Владимир Богомолов - Поворотный день
— Это мне лучше бачить, где ты больше принесешь пользы революции, — подвел итог разговора Борис Мокеевич. И уже веселее добавил: — Заруби это на носу. А теперь смотри на карту.
Вспоминая сейчас этот разговор с инспектором кавалерии Царицынского фронта, Дундич не испытывал к нему чувства обиды или неприязни. Слишком много он слышал о храбрости и находчивости Думенко в бою. И о крутом нраве его также наслышан предостаточно.

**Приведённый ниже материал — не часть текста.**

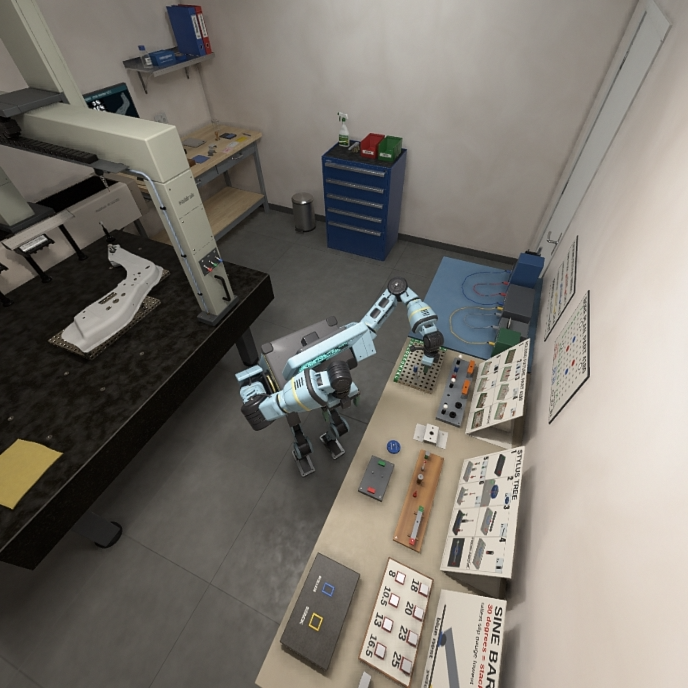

Что Думенко знает дело досконально, Дундич почувствовал, когда слушал объяснение инспектора. Тот предложил подойти с подлунной стороны и подождать в балке момента, когда луна скроется за лесом. Между ее заходом и рассветом будет минут сорок. Вот за это время и должны разведчики управиться.

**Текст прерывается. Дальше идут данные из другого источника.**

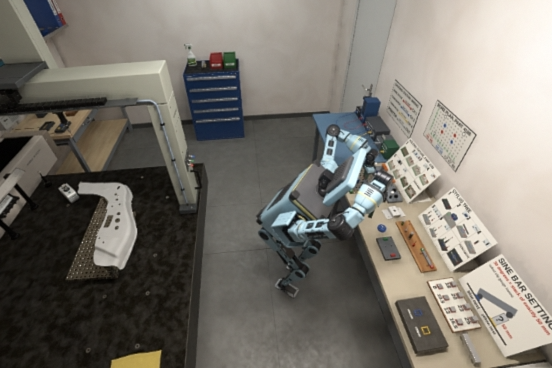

Потом они с Ворошиловым вышли на улицу. Возле вагона уже стояло с полсотни спешившихся кавалеристов. Один из них, щуплый, угловатый, как подросток, подскочил к ним и доложил:
— Товарищ командарм, отряд доно-ставропольцев прибыл для выполнения задания.
Командарм осмотрел кавалеристов и остался доволен. Поглядел вопросительно на Дундича: как, мол, ты считаешь? Тот утвердительно кивнул головой: добрые хлопцы. Тогда Ворошилов спросил:
— Кто же вас прислал?
— Товарищ Буденный, — ответил докладывавший.
— А вы кто?
— Командир взвода разведчиков Казаков, товарищ командарм, — лихо отчеканил подросток.
Его стремление выглядеть старше своих лет вызвало мягкую улыбку Ворошилова. Не желая обидеть симпатичного малого, но все же нарушая торжественность, которую вкладывал конник в свой доклад, Ворошилов сказал:
— Вот что, товарищ Казачок, поступайте в распоряжение товарища Дундича. Выполняйте все его распоряжения и указания.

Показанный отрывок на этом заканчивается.